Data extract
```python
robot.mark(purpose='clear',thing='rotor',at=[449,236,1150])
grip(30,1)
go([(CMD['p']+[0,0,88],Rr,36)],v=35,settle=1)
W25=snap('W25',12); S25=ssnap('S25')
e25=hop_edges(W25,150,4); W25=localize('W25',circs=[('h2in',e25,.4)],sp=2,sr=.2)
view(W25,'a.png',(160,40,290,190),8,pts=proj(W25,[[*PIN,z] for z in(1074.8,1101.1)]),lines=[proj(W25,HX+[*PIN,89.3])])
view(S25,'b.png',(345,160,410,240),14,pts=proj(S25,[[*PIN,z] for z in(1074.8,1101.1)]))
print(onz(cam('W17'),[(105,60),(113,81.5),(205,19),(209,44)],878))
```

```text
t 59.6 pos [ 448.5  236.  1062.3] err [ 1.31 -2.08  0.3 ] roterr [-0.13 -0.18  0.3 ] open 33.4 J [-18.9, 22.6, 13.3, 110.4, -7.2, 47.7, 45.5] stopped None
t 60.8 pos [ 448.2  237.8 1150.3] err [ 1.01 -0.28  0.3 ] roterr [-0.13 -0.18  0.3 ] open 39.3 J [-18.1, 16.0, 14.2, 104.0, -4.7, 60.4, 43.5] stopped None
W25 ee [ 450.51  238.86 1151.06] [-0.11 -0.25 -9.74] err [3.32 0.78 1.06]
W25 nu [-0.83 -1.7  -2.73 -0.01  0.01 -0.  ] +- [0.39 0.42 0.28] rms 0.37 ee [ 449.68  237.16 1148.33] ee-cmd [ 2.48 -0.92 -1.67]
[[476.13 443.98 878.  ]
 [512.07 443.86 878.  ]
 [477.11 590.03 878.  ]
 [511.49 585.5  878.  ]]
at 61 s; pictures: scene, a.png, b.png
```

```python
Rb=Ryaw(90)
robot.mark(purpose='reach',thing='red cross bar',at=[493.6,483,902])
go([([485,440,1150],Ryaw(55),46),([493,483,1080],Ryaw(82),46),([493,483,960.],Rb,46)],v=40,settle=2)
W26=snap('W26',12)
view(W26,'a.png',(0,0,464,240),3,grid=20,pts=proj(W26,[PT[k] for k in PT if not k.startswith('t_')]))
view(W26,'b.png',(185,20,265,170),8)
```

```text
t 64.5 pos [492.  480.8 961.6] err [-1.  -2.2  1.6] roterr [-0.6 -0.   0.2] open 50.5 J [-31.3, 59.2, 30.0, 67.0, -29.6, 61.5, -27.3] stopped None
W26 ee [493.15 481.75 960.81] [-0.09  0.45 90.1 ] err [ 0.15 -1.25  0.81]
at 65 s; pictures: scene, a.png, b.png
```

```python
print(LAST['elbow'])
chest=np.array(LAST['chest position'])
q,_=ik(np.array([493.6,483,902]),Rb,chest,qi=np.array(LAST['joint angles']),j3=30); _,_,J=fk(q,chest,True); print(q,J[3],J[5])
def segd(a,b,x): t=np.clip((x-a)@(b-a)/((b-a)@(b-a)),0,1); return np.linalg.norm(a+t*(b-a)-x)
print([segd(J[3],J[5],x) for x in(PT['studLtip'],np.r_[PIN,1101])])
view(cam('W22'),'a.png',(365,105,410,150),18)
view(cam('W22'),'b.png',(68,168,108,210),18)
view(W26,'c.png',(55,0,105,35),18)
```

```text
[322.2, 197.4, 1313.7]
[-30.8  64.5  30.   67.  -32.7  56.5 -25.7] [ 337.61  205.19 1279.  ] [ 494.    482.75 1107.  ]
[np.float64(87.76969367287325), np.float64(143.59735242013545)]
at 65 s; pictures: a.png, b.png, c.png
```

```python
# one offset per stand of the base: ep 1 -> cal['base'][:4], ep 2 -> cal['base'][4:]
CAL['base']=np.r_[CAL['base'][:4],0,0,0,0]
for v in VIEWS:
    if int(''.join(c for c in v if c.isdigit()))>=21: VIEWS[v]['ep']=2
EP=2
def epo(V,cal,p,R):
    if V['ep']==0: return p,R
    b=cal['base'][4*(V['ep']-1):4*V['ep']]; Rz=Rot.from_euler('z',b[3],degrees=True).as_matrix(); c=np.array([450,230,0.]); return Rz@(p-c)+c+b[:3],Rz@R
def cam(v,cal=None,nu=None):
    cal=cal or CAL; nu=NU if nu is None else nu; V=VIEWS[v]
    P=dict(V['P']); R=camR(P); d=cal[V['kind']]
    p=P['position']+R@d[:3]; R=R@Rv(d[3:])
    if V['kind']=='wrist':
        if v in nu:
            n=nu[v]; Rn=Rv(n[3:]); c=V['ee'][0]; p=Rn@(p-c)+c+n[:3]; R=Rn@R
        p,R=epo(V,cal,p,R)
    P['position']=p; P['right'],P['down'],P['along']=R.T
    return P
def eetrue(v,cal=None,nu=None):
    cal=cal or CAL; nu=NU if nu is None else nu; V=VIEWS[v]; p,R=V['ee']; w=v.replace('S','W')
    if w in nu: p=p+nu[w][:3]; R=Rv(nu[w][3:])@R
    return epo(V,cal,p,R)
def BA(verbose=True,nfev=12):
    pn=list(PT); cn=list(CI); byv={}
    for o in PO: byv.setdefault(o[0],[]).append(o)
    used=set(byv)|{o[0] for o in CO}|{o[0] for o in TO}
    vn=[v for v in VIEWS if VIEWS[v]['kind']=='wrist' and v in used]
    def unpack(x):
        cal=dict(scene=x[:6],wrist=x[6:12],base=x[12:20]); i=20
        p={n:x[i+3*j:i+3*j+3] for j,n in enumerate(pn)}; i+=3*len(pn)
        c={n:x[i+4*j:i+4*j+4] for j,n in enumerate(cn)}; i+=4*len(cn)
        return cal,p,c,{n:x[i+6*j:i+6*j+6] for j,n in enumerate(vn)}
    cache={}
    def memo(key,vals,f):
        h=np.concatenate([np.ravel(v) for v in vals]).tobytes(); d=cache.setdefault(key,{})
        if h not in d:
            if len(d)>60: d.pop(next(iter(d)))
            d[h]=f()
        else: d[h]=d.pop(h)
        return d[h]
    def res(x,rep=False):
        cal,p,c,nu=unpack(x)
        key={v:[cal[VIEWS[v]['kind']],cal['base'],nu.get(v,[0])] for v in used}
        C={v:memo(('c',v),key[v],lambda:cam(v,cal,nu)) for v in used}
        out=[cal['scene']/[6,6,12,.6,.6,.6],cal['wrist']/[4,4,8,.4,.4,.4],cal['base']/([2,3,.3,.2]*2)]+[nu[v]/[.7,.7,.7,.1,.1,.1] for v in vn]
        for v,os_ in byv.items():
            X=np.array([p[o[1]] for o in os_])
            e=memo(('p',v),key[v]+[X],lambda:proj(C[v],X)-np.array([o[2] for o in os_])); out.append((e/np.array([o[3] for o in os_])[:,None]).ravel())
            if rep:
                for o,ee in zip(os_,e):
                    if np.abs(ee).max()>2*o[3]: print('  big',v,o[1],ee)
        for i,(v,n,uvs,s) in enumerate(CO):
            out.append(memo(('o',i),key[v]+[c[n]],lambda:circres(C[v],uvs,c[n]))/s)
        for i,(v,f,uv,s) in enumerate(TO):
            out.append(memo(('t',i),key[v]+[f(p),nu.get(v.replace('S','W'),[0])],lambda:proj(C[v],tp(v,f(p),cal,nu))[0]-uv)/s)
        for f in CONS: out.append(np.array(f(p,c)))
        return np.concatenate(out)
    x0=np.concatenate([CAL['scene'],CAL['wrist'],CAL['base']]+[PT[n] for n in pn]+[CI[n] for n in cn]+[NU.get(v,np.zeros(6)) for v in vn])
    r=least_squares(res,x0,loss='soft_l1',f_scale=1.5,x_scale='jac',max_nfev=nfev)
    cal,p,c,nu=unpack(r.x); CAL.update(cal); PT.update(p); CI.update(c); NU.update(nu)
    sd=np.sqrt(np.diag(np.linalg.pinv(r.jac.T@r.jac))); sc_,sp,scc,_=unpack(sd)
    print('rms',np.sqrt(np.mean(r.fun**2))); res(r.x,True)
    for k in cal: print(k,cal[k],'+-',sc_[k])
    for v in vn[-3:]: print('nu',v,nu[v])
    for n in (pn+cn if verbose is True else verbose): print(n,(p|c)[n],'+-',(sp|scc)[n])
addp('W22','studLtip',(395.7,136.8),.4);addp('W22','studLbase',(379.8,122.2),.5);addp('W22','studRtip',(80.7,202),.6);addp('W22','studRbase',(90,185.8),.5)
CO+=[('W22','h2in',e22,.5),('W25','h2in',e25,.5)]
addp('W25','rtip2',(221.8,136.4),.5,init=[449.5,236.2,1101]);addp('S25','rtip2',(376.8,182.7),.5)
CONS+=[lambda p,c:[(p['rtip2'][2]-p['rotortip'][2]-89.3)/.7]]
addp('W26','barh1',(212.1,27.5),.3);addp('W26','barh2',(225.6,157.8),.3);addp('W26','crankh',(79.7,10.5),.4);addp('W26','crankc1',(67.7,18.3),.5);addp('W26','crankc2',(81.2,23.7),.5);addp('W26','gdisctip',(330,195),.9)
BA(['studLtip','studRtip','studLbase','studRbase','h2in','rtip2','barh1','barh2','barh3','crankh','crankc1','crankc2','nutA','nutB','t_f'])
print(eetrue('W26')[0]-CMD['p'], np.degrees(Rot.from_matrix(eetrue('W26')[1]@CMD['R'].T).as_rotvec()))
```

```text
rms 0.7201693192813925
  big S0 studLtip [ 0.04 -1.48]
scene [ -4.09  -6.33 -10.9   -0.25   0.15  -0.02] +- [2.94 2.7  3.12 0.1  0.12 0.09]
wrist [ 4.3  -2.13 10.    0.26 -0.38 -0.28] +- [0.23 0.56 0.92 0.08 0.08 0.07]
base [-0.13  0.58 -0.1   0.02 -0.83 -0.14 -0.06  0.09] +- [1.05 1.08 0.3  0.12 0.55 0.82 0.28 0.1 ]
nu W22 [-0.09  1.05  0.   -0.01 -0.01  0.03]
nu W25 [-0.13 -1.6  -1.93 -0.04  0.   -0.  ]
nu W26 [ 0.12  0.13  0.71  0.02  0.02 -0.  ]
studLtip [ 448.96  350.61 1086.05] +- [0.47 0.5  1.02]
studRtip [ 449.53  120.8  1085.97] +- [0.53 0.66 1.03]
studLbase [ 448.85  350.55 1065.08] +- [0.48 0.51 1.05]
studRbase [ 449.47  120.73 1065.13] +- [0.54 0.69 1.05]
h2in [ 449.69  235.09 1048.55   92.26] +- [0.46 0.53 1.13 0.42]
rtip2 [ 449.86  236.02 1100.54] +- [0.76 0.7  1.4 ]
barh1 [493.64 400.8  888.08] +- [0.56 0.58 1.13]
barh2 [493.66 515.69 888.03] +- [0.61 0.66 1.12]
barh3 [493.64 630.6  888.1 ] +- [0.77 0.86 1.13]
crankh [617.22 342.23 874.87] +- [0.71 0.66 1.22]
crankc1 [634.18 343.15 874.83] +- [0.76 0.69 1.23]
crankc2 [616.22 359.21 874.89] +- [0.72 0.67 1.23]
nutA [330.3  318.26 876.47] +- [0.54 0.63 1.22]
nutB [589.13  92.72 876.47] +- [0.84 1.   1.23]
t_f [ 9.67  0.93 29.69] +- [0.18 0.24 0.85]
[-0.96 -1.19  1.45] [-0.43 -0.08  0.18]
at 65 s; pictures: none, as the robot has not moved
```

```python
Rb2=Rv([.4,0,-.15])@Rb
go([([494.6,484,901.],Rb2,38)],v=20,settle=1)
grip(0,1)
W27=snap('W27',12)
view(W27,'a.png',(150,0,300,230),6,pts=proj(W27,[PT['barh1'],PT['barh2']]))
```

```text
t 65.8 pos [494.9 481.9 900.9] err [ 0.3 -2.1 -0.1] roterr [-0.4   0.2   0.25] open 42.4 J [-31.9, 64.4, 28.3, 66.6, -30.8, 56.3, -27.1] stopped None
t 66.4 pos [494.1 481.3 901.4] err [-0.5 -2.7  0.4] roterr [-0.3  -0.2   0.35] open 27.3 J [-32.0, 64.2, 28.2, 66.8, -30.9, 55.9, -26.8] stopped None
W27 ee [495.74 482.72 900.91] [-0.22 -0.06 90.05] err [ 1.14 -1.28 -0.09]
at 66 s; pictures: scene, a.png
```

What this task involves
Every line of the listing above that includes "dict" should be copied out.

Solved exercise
    P=dict(V['P']); R=camR(P); d=cal[V['kind']]
        cal=dict(scene=x[:6],wrist=x[6:12],base=x[12:20]); i=20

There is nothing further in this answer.